Success of program funds community activities
Fair Trade Cotton Becomes Social Harvest
Photo: Croissance Economiqu
Photo: Croissance Economiqu
Hand weeding of fair trade cotton in Medina Yoro foula (Kolda, Senegal).
In Senegal, farmers of fair trade cotton earn an extra $2.7 million over the minimum price paid for cotton.

It sounds like a fairy tale: a farmer sows a seed gently in the earth, and then watches it grow into a classroom, mills, school supplies, and cereal banks. But more than a rural fable, this has been the social harvest for communities in southern Senegal growing fair trade cotton during the past five years.

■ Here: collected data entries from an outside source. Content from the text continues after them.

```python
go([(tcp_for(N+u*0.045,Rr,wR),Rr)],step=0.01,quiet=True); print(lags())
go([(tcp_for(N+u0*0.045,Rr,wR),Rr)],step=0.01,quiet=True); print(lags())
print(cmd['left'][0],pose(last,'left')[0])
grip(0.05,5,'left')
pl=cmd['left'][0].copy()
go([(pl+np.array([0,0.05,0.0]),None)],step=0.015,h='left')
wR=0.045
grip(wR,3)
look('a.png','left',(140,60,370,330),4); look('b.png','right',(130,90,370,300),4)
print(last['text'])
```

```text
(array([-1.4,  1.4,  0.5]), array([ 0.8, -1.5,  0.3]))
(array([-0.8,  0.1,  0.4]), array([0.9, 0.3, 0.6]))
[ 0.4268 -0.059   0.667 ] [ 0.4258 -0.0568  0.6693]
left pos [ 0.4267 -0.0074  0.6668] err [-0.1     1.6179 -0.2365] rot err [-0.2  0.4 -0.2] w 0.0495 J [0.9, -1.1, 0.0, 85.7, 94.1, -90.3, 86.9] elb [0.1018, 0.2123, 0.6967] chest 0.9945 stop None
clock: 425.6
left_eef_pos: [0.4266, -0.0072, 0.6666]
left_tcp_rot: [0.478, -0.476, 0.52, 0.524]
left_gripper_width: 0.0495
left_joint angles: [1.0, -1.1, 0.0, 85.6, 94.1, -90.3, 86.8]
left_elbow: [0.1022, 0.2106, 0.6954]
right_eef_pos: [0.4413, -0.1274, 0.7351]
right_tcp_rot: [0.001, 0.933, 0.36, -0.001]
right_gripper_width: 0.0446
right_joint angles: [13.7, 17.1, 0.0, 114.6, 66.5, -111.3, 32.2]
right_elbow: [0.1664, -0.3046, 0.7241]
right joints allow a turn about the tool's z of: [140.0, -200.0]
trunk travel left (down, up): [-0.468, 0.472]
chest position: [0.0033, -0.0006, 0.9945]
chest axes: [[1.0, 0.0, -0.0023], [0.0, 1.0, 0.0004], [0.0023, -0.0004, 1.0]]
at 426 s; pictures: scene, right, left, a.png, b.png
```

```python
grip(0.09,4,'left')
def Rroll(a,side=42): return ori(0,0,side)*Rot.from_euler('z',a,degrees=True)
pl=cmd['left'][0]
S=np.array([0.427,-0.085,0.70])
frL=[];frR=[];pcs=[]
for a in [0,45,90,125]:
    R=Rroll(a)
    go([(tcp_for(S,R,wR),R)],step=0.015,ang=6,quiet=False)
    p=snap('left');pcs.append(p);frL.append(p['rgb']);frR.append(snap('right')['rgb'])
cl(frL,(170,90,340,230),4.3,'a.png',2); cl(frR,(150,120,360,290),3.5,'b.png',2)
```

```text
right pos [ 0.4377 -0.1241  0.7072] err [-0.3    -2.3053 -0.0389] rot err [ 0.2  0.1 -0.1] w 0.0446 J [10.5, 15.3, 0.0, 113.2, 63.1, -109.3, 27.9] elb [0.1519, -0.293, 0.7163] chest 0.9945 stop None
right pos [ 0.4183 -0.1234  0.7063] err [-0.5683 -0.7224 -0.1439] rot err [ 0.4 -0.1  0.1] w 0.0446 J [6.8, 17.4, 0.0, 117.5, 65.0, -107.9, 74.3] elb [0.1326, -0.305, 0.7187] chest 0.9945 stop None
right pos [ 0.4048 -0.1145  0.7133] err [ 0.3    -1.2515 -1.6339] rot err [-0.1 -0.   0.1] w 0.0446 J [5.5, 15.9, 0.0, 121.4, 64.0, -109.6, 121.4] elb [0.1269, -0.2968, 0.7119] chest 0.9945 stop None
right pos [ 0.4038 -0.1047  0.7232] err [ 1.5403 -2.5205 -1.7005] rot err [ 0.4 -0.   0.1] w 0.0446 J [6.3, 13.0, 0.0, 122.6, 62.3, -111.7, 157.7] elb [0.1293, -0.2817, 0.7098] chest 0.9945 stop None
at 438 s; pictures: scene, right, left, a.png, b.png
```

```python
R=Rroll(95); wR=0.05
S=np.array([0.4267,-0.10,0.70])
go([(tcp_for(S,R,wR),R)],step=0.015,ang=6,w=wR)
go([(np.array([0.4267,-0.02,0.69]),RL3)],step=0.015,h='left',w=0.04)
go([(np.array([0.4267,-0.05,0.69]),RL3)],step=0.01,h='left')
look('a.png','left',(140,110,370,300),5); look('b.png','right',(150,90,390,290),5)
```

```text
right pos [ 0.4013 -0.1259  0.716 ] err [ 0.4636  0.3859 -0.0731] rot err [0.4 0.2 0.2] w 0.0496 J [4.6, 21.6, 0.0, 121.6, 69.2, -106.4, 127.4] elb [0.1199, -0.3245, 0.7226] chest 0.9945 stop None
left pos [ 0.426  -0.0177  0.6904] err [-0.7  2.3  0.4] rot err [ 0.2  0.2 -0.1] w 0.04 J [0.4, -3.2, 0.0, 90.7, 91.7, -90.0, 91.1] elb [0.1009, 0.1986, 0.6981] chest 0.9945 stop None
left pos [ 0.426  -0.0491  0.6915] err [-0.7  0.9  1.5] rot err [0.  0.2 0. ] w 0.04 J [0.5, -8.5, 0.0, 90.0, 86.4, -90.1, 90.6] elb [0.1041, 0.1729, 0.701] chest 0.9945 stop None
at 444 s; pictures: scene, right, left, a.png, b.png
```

Faced with the rising cost of growing conventional cotton, and evershrinking profits, Senegal’s national cotton trade association, Society of Development and Textile Fibers (SODEFITEX), looked to fair-trade cotton starting in 2003 for some relief. Five years, almost 11,000 hectares of fair trade cotton and more than 15,000 certified producers later, SODEFITEX and USAID are working to strengthen and expand Senegal’s fair trade cotton producer network.

USAID facilitated several activities related to cotton through SODEFITEX including training promoters how to sell the product, and working with producers—175 of which are women who harvest seed cotton—on how to fi ght contamination. USAID also provided training manuals which addressed issues of organic and fair trade crop systems.

To earn the fair trade cotton label, producers agree to standards that ensure an environmentally-friendly product, including avoiding genetically modified seeds; limiting the use of pesticides; enriching the soil; practicing crop rotation and hand picking; and reducing the use of chemicals. Producers also agree to invest a percentage of cotton proceeds back into the community. In return, fair trade cotton producers get better prices. In Senegal, they earned 42% more than their conventional cotton colleagues, or about $100 more per hectare, in 2007. A third of these proceeds are then invested back into the community.

Since 2003, SODEFITEX has reported almost $43,000 in fair-trade funded community investments, including cereal banks that stockpile the previous year’s harvest to help feed communities during the lean seasons, and new classrooms to alleviate some of the overcrowding in the schools.

Magnang Niang, a manager with SODEFITEX, says fair trade returns are not only bricks and mortar improvements. “The committee structure, oversight and monitoring required for fair trade certification and cotton cultivation improves social cohesion, reinforces leadership capacity, improves transparency [of cotton operations], and accords a prominent management role to women,” he said.

And of course, there are the financial rewards. In Senegal, revenue for 2008’s fair trade cotton harvest earned farmers an extra $2.7 million dollars over the minimum price paid for cotton, of which $1 million goes to their communities—a nice modern twist to the classic fairy tale ending.